Complément d’information

M.S.S., un demandeur d’asile originaire d’Afghanistan, est entré dans l’UE par la Grèce et a réussi à se rendre en Belgique, où il a sollicité l’asile. Cependant, les autorités belges ont décidé de le renvoyer en Grèce malgré ses objections fondées sur les éléments bien connus montrant que ce pays ne disposait pas d’une véritable procédure d’asile et qu’il risquait d’être ensuite renvoyé en Afghanistan. À son arrivée en Grèce, les autorités grecques l’ont placé en détention à deux reprises dans des conditions épouvantables, et lorsqu’elles l’ont libéré, elles l’ont laissé se débrouiller tout seul dans la rue sans ressources et sans domicile.
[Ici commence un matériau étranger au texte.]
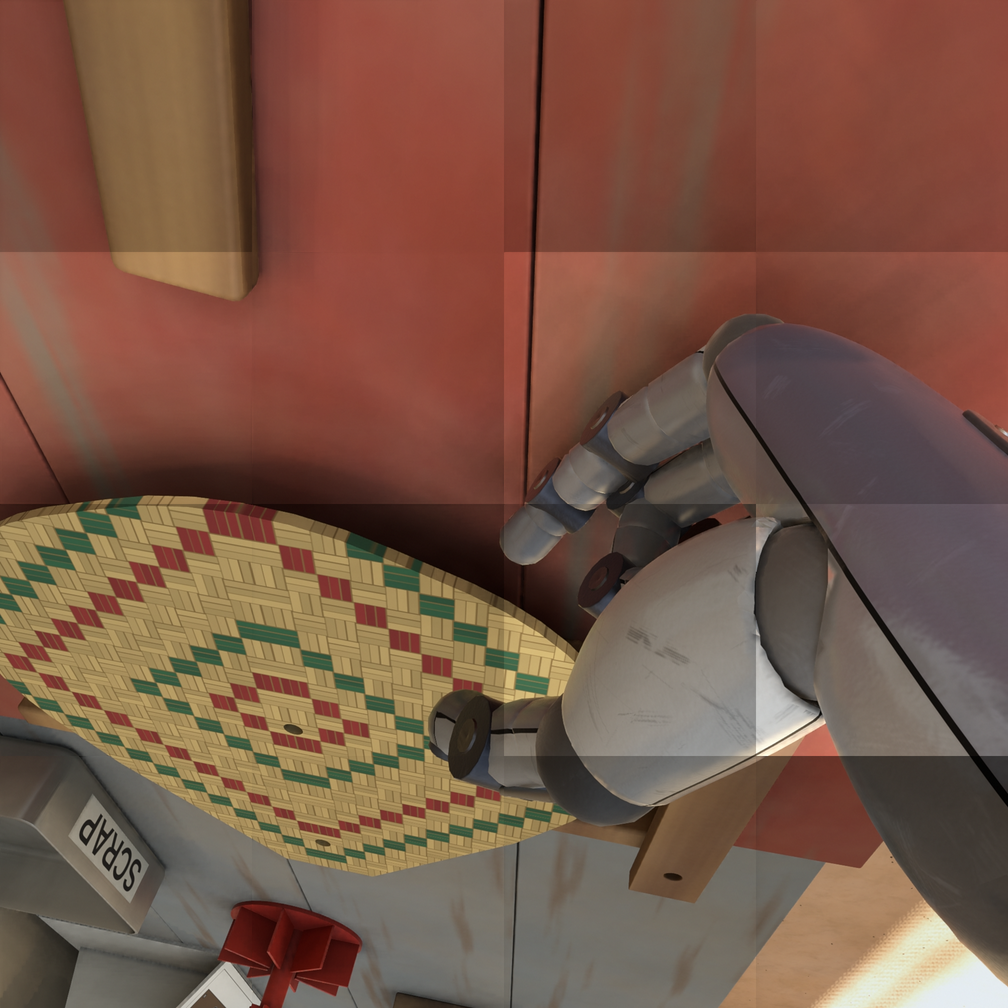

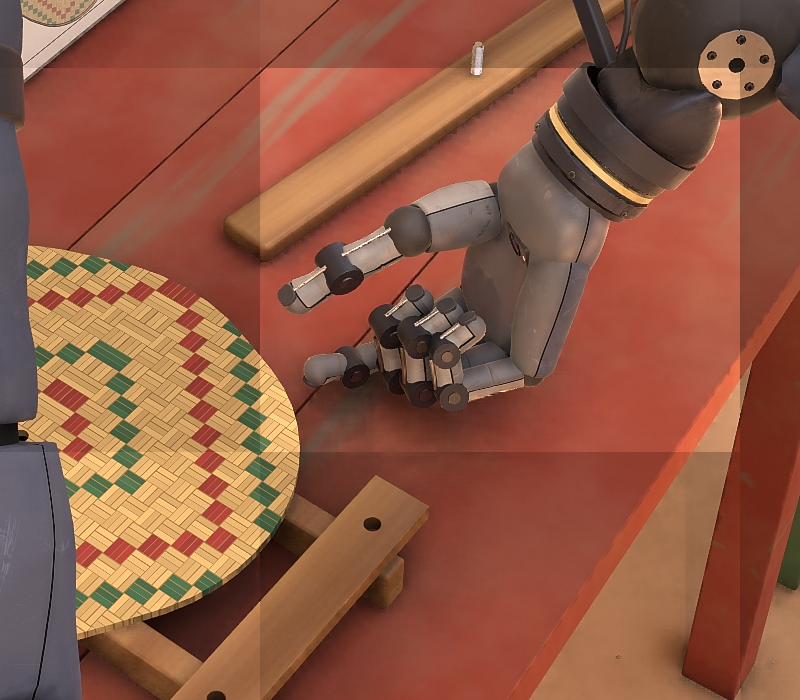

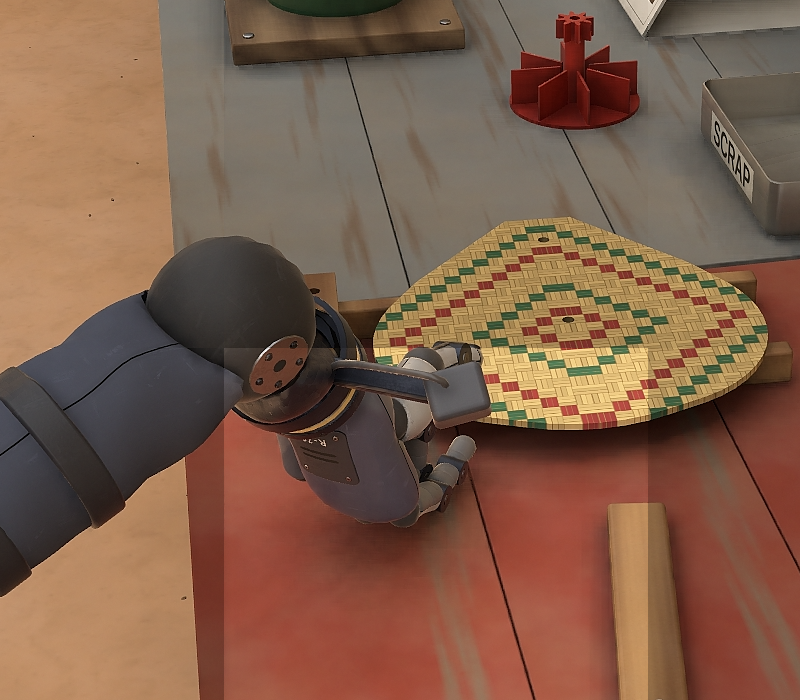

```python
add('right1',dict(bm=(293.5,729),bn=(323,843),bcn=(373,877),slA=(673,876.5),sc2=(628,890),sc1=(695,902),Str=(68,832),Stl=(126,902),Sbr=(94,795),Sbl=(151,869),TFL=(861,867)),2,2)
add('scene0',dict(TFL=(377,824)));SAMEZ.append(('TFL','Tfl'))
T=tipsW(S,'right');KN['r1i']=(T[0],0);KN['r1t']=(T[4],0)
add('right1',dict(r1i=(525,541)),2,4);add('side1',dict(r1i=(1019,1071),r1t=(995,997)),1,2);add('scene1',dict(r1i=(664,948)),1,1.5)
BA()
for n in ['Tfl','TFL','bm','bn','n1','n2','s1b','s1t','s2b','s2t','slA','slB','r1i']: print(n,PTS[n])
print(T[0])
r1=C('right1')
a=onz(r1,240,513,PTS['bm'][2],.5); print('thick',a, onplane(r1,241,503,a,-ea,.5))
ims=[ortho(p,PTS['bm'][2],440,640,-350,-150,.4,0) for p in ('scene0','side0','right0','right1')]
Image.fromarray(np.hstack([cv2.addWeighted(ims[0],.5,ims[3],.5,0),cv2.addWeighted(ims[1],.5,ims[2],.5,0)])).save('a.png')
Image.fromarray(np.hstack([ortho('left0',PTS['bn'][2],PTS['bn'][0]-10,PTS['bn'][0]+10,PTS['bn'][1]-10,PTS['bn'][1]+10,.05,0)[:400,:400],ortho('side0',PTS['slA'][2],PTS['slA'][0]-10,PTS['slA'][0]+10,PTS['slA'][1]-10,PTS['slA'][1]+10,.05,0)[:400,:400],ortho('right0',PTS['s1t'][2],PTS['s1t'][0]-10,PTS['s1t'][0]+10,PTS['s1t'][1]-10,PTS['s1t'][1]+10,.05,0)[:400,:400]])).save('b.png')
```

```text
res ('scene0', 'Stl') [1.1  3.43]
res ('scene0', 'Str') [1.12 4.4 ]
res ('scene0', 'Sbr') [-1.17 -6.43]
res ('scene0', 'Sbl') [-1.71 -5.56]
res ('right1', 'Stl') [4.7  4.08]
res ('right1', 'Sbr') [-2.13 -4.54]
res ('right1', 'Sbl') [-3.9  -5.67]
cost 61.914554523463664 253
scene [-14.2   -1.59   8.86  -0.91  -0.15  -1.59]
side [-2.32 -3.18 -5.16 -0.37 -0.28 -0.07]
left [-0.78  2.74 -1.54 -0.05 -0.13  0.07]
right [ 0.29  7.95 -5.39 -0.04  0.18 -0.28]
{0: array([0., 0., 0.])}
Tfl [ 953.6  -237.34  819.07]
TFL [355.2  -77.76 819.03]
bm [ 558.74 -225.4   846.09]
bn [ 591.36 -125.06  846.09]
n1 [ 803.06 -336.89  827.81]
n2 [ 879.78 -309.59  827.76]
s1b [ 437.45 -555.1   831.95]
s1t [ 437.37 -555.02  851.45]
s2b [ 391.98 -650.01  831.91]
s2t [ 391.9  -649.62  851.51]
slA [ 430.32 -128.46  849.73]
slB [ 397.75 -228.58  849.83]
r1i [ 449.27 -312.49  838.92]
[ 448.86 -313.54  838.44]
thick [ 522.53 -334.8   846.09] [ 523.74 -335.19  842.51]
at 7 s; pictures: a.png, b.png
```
Au 1er septembre 2010, quand la Grande Chambre de la CEDH a examiné son cas, M.S.S. attendait toujours son premier entretien de demande d’asile en Grèce.

La Grèce fait face à d’importants flux de demandeurs d’asile et de migrants en situation irrégulière aux origines diverses. Parmi les personnes qui demandent une protection internationale sur le territoire grec, beaucoup sont contraintes de vivre dans la rue sans aucun document et plusieurs ont été expulsées sans que leur demande ne soit traitée en bonne et due forme.
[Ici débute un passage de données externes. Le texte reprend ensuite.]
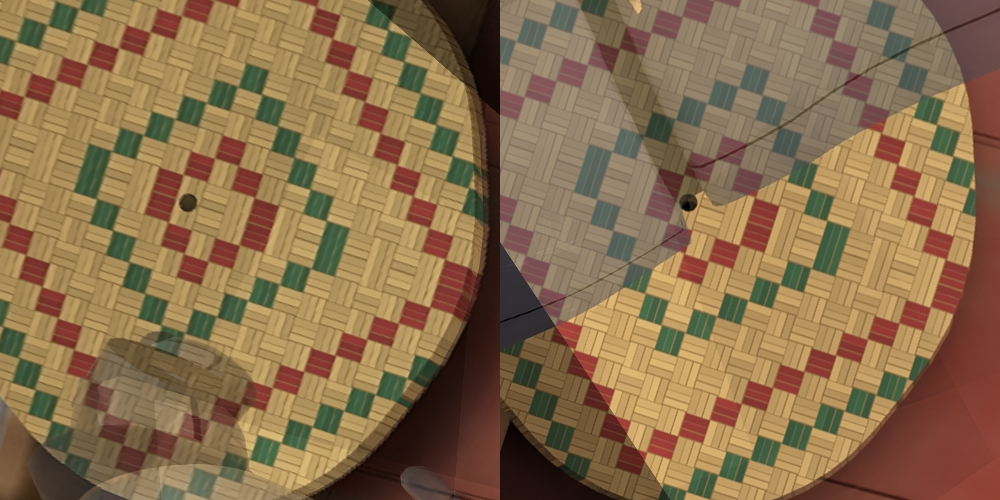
En 2010, invoquant le grand nombre d’arrivées, les autorités grecques ont admis que la Grèce continuerait de violer les droits humains des demandeurs d’asile, même si son système d’asile était complètement remanié. En juillet, le vice-ministre grec de la Protection du citoyen, Spyros Vougias, a reconnu ces manquements et exhorté les États membres de l’UE à cesser de renvoyer des demandeurs d’asile en Grèce jusqu’à nouvel ordre.

Des dispositions récemment adoptées visent à réformer le système d’asile en Grèce . Néanmoins, seule une surveillance étroite pourra démontrer que la mise en œuvre des réformes actuelles protège, promeut, respecte et rend effectifs les droits des demandeurs d’asile en Grèce dans la loi et en pratique.
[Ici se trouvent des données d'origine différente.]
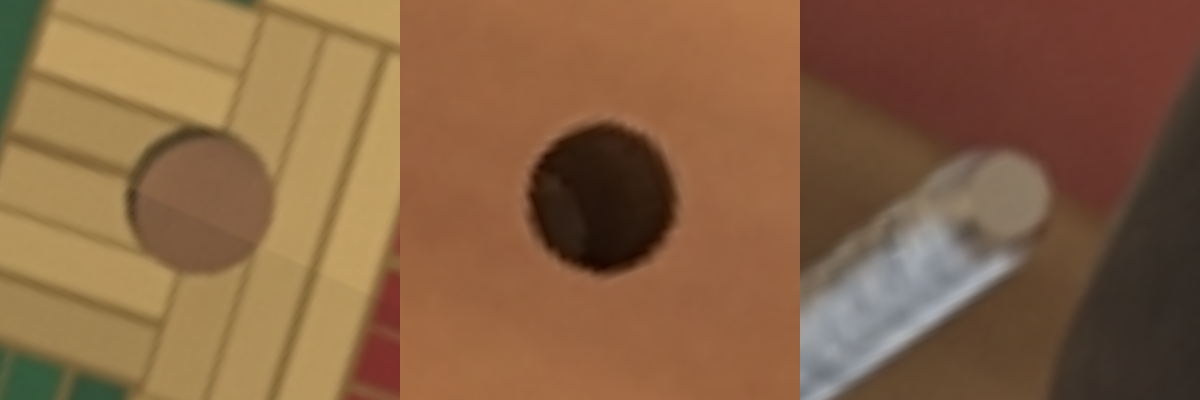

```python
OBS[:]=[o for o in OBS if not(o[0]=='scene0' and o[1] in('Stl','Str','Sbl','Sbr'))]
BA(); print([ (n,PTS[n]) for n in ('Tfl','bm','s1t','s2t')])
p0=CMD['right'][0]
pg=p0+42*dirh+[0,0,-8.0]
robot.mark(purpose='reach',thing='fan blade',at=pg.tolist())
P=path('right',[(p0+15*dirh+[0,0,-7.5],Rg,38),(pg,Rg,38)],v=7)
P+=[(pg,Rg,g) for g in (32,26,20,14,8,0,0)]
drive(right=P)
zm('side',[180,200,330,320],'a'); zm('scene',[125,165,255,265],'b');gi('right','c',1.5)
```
Les chances d’obtenir une protection internationale en Grèce demeurent très minces en raison de l’absence de véritable procédure d’asile. Des demandeurs d’asile, y compris des femmes et des enfants, sont contraints de vivre dans la rue sans aucune aide. Plusieurs ont été expulsés sans que leur demande n’ait été étudiée de manière approfondie et équitable, en violation du principe de non-refoulement. Amnesty International, le Haut-Commissariat des Nations unies pour les réfugiés (HCR) et le commissaire aux droits de l’homme du Conseil de l’Europe, entre autres, ont mis en évidence les fréquents placements en détention de demandeurs d’asile, parmi lesquels des mineurs isolés. Ces personnes sont souvent détenues pendant de longues périodes dans des conditions épouvantables. En septembre 2010, le HCR a décrit la situation des personnes qui tentent d’obtenir une protection internationale en Grèce comme une « crise humanitaire ».